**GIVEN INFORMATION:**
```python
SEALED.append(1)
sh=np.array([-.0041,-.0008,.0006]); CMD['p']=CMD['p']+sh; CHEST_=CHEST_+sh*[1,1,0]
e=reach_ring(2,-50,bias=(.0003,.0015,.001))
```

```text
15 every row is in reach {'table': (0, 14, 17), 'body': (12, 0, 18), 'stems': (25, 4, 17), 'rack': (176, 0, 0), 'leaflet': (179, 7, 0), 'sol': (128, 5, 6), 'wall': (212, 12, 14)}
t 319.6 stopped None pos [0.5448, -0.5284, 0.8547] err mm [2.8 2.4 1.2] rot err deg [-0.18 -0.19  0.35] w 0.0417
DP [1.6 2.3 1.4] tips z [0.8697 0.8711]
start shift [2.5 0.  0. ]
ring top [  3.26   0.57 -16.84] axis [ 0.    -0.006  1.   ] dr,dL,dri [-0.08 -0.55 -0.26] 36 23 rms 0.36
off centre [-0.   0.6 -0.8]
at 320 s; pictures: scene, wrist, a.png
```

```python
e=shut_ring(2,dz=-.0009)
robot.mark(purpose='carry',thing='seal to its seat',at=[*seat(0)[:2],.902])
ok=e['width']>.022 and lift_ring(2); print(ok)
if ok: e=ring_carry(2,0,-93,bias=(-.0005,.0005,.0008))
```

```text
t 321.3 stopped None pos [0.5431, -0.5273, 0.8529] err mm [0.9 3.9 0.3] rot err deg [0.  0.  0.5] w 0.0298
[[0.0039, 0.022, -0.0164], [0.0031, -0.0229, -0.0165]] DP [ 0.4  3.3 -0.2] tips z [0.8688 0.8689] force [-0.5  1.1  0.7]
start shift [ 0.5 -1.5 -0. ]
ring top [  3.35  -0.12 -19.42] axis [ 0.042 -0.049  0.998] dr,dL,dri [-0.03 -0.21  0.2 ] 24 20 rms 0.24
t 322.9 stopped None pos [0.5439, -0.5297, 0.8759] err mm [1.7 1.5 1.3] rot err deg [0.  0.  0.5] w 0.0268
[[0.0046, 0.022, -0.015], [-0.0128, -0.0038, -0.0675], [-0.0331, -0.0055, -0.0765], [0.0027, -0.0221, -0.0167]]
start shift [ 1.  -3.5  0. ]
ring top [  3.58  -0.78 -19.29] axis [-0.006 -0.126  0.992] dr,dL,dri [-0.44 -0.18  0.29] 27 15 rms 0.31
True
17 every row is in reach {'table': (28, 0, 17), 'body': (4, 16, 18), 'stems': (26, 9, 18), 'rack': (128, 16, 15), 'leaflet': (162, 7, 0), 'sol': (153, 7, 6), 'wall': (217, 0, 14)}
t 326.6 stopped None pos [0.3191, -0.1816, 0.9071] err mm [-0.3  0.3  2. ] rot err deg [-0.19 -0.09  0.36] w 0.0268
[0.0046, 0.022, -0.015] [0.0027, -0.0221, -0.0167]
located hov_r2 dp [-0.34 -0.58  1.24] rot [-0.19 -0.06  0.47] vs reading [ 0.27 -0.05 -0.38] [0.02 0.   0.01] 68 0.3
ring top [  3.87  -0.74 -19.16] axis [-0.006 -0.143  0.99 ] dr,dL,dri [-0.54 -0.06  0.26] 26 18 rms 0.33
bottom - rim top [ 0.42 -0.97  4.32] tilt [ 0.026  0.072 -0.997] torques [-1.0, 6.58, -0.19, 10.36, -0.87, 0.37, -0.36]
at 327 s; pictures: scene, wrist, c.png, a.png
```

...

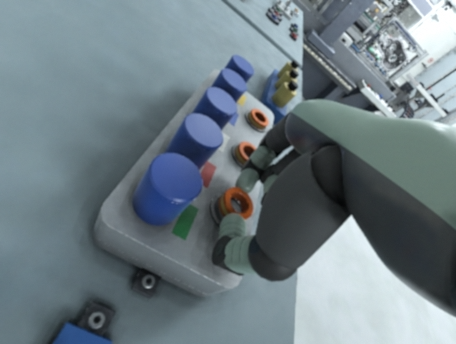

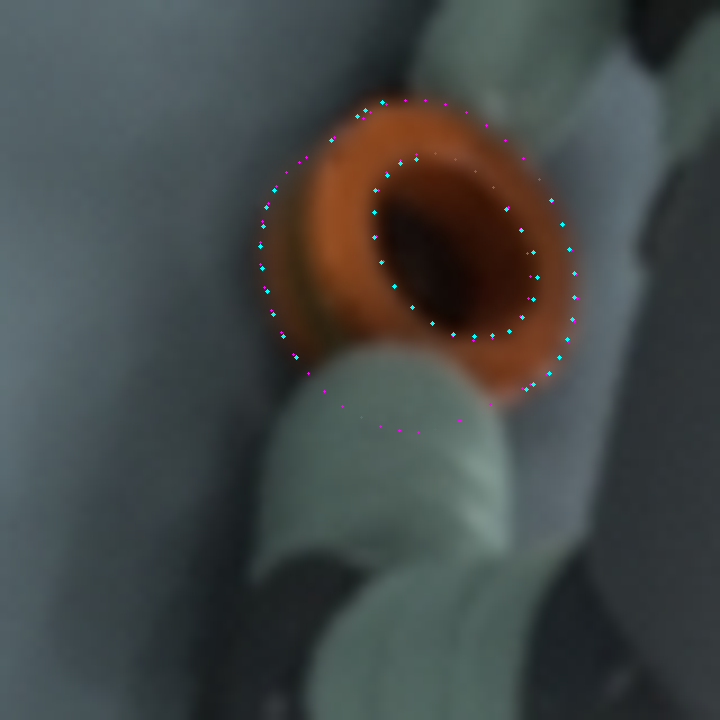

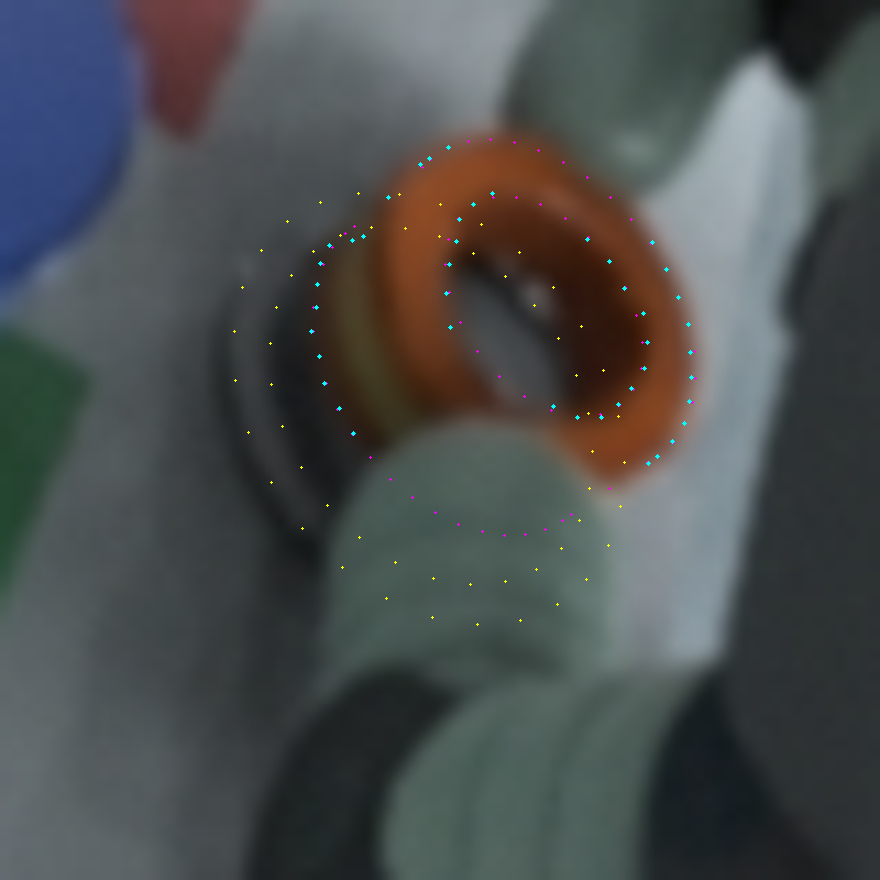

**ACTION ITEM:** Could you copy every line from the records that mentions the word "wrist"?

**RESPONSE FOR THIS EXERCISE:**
at 320 s; pictures: scene, wrist, a.png
at 327 s; pictures: scene, wrist, c.png, a.png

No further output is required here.